Présentation de l’appareil respiratoire

L’air entre par le nez ou par la bouche.

Il traverse ensuite le pharynx (haut de la gorge) puis le larynx (pomme d’adam) et atteint l’épiglotte, une petite valve, qui empêche l’air, la nourriture et les boissons de passer dans la mauvaise voie.

Il passe alors dans la trachée qui est divisée en bronches puis en bronchioles.

Au bout des bronchioles, on trouve de miniscules sacs pulmonaires : les alvéoles. L’oxygène entre dans le sang par les alvéoles.

Dans le sang, les globules rouges transportent l’oxygène pour les libérer dans le corps. Une fois l’oxygène libéré, les globules rouges capturent un gaz, le gaz carbonique, que le corps rejète pendant l’expiration.

Comment mesurer le souffle ?

La première mesure du souffle est celle que le patient peut faire en constatant pour quel niveau d’activité apparaît la gêne: marche à plat, au troisième étage d’un escalier, en courant.

Les appareils qui permettent de mesurer le souffle avec précision se trouvent soit chez les pneumologues soit dans les consultations hospitalières. Ils permettent de mesurer les volumes que les poumons peuvent déplacer, la force des muscles respiratoires, la capacité d’échange des alvéoles, la gêne au passage dans les bronches.

Il est aussi possible de savoir si les poumons comportent des parties qui ne servent pas normalement aux échanges.

On peut mesurer la quantité d’oxygène ou de gaz carbonique dans le sang.

On peut aussi apprécier plus simplement le souffle (avec moins de précision) avec le débit-mètre de pointe ou peak-flow ; c’est un petit appareil peu coûteux que chaque personne peut avoir sur soi et qui permet de surveiller l’évolution de son souffle facilement. Il est très utile surtout quand il peut y avoir des variations rapides et éventuellement dangereuses (asthme sévère par exemple).

Parmi les examens disponibles pour étudier les causes de l’essoufflement, il faut faire une place à part à l’épreuve d’effort.
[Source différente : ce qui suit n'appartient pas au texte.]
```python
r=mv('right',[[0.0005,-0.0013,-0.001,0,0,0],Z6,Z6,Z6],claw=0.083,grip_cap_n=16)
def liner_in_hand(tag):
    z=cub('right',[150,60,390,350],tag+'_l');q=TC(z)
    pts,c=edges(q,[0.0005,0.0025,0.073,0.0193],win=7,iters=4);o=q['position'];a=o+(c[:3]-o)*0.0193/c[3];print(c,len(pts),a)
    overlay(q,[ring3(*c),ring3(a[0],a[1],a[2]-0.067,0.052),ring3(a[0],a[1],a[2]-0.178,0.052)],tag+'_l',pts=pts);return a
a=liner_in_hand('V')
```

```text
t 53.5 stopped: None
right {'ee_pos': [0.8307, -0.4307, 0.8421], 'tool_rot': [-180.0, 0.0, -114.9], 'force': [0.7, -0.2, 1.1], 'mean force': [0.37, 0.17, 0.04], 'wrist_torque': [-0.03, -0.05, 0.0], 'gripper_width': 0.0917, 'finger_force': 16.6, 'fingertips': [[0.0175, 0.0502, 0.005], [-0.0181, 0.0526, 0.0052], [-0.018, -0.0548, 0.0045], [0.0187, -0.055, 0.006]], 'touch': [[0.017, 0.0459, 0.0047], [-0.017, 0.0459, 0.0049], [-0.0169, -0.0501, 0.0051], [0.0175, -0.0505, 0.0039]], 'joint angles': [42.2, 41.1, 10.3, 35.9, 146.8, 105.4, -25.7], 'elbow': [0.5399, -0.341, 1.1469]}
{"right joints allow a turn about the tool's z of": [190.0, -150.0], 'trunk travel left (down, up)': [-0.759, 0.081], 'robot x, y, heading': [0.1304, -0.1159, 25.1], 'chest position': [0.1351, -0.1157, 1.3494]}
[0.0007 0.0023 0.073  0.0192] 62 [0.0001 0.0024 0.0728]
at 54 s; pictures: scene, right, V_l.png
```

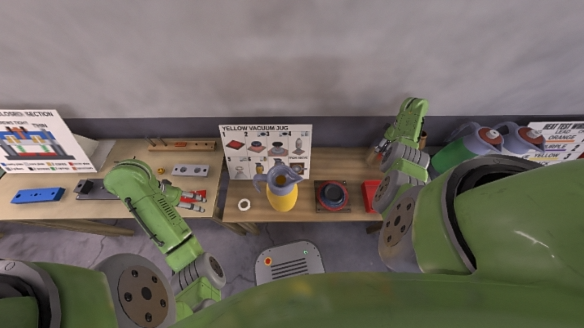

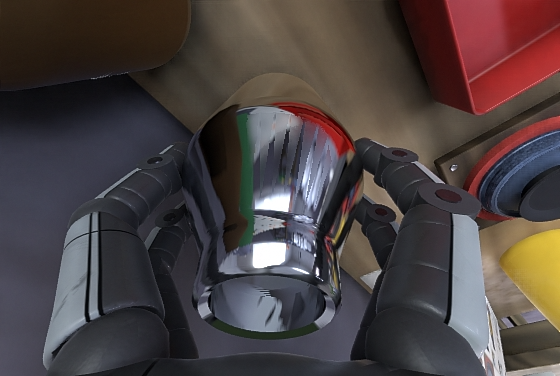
Elle nécessite une installation compliquée mais permet néanmoins d’étudier avec précision comment l’organisme s’adapte à l’exercice du point de vue cardiaque, respiratoire et musculaire.

Les moyens de défense

La première défense se trouve dans les cavités nasales où l’air est filtré, humidifié et réchauffé.

Ensuite intervient un système très efficace : le tapis muco-ciliaire. Les cellules qui recouvrent les voies respiratoires produisent un mucus qui les recouvre d’une fine couche ; ce mucus est remonté vers le nez et la bouche par des cils microscopiques qui battent en permanence et assurent un nettoyage très efficace.

Enfin, on trouve avec les cellules qui recouvrent les muqueuses et les alvéoles des cellules chargées de la défense contre les microbes et les virus soit en fabriquant des anticorps soit en les détruisant.

Bien sûr, la qualité du système immunitaire est une barrière importante des moyens de défense de l’organisme en général et de l’appareil respiratoire.